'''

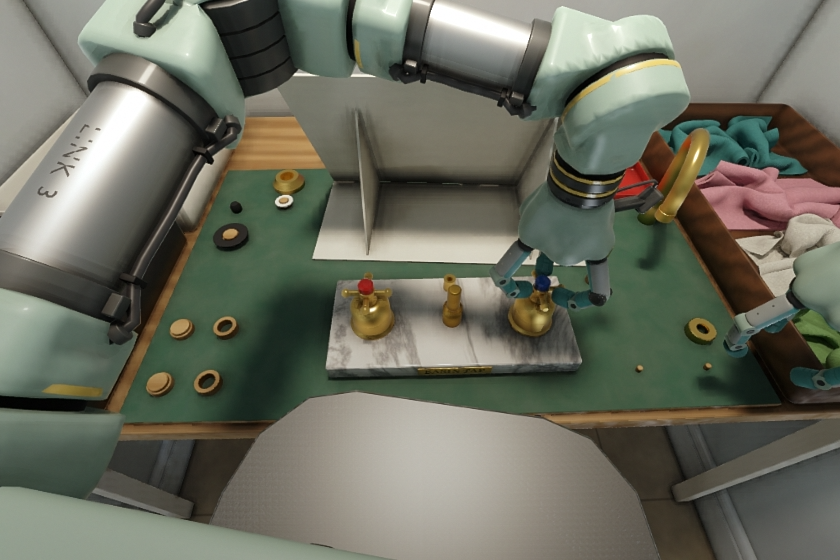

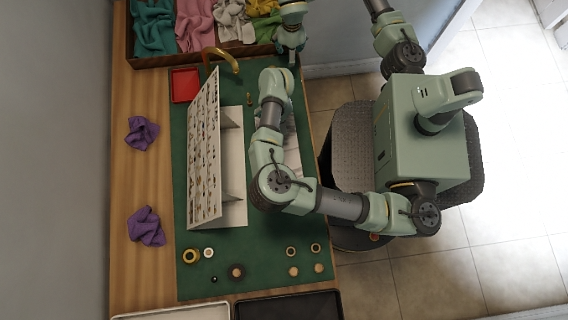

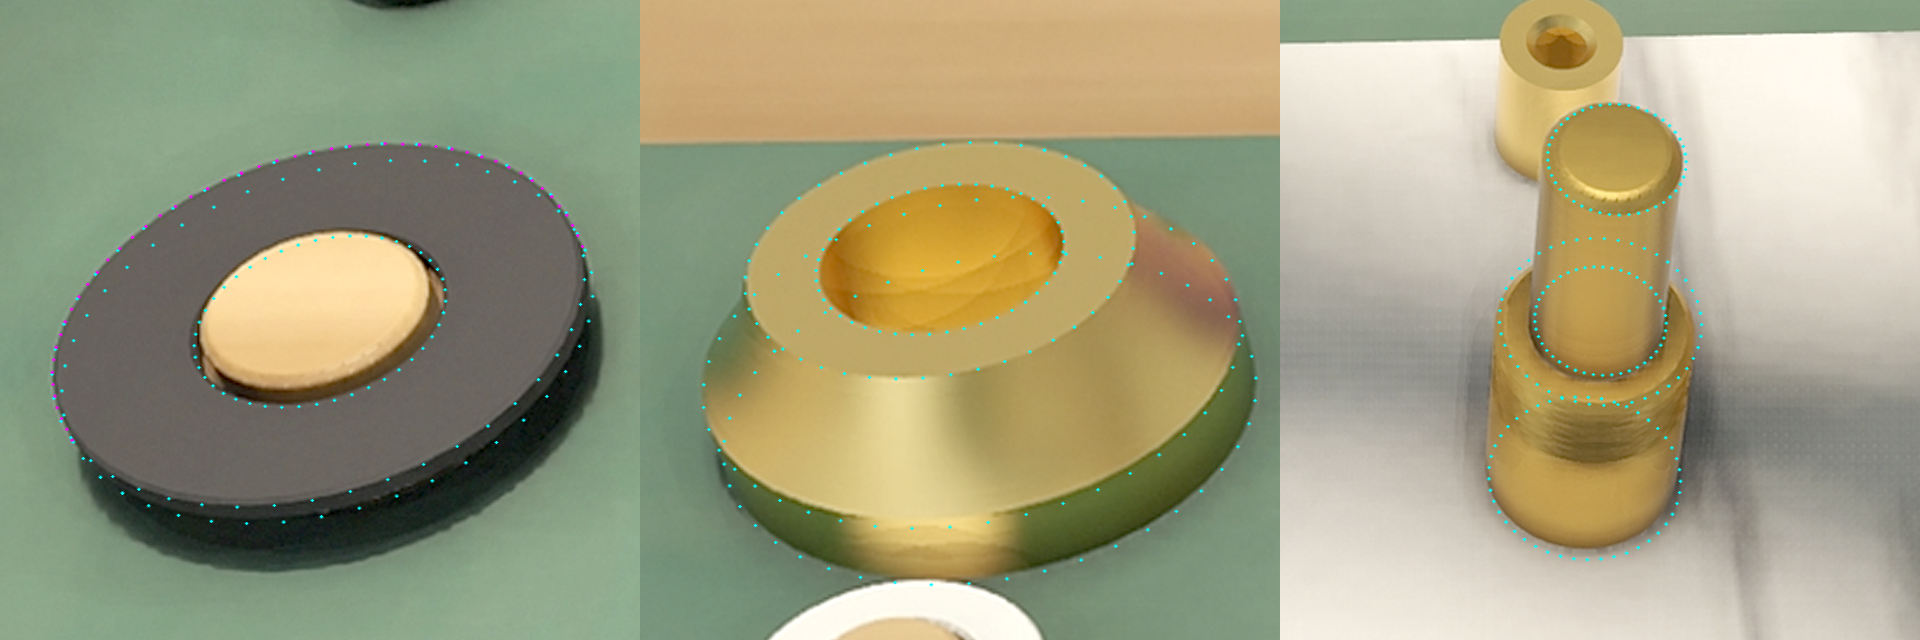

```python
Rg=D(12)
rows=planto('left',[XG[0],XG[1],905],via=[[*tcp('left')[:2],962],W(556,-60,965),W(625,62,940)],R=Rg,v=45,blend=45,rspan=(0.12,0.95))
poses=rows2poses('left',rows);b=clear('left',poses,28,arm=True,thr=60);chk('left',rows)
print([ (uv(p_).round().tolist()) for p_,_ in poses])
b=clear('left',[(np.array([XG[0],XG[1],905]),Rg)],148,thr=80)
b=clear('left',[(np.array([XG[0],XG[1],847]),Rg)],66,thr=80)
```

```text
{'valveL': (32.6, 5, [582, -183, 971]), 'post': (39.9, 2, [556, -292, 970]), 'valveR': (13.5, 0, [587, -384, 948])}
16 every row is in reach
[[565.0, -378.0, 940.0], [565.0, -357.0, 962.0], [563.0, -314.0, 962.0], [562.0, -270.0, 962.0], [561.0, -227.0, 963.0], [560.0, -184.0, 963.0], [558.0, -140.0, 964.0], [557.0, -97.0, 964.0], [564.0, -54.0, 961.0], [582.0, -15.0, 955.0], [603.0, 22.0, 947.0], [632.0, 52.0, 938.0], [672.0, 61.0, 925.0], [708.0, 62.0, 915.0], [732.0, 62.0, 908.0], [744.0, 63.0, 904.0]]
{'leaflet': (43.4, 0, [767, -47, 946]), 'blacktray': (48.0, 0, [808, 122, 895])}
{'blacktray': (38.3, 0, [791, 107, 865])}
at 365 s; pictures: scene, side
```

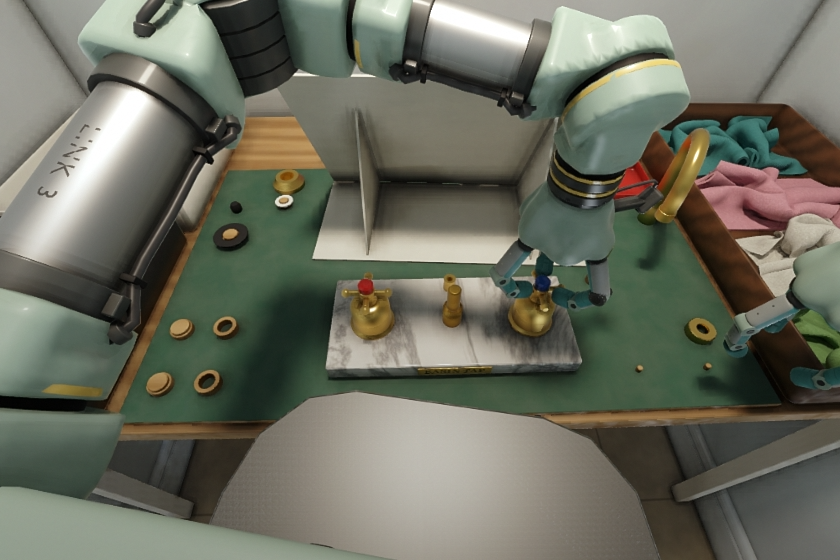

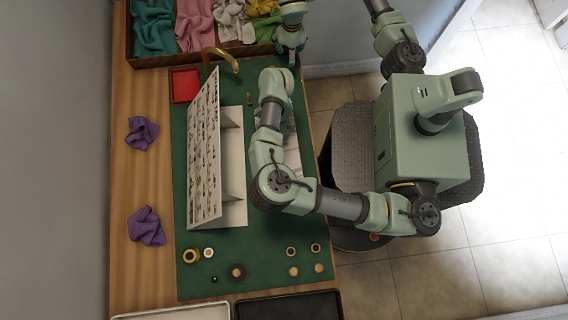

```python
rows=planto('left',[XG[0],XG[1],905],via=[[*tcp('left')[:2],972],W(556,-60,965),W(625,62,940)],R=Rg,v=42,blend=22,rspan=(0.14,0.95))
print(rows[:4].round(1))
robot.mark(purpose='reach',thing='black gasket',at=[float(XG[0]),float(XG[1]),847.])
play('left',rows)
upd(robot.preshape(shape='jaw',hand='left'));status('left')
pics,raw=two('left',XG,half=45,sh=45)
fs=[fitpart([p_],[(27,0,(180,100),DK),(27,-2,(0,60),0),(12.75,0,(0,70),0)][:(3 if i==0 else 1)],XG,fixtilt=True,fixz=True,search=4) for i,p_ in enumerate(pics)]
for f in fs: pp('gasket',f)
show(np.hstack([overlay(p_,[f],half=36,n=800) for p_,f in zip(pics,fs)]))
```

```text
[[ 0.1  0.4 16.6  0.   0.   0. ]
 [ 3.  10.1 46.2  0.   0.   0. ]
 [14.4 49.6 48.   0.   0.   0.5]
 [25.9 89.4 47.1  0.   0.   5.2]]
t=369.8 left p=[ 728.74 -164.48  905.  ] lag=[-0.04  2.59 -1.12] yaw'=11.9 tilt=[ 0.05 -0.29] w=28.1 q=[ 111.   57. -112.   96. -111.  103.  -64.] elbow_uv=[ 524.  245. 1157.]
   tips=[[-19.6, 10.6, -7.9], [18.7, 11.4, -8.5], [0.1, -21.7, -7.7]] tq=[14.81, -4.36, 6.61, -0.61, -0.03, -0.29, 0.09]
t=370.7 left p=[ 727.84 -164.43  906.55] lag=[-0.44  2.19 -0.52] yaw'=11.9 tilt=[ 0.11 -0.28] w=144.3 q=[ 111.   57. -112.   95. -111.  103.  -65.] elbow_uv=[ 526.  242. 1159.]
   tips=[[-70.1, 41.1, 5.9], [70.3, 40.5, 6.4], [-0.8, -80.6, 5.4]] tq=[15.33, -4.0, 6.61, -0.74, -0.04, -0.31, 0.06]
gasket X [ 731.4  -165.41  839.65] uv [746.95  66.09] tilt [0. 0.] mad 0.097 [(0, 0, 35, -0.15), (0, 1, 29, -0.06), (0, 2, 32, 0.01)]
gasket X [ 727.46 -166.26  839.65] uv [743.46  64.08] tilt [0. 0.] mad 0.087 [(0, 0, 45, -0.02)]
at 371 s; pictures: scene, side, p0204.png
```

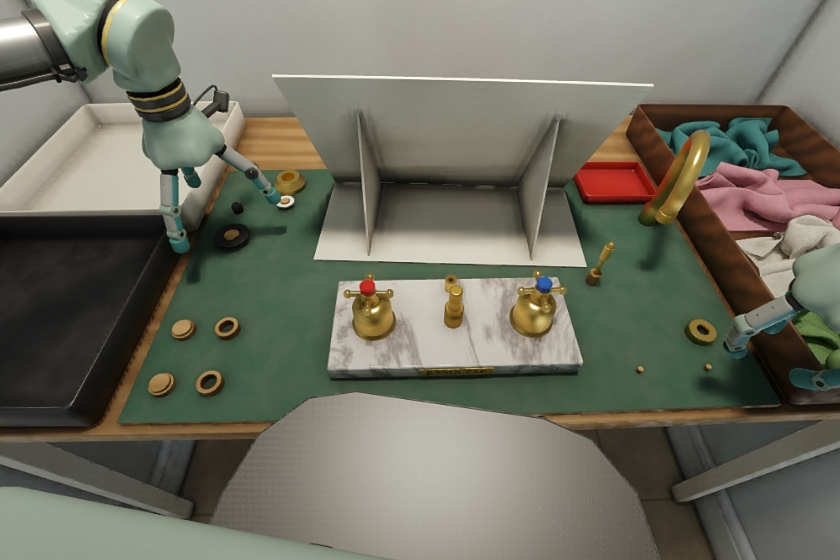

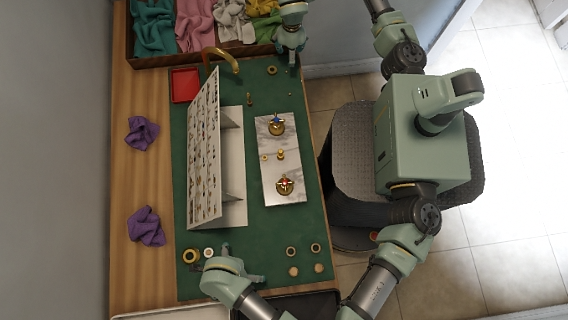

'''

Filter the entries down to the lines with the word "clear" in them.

poses=rows2poses('left',rows);b=clear('left',poses,28,arm=True,thr=60);chk('left',rows)
b=clear('left',[(np.array([XG[0],XG[1],905]),Rg)],148,thr=80)
b=clear('left',[(np.array([XG[0],XG[1],847]),Rg)],66,thr=80)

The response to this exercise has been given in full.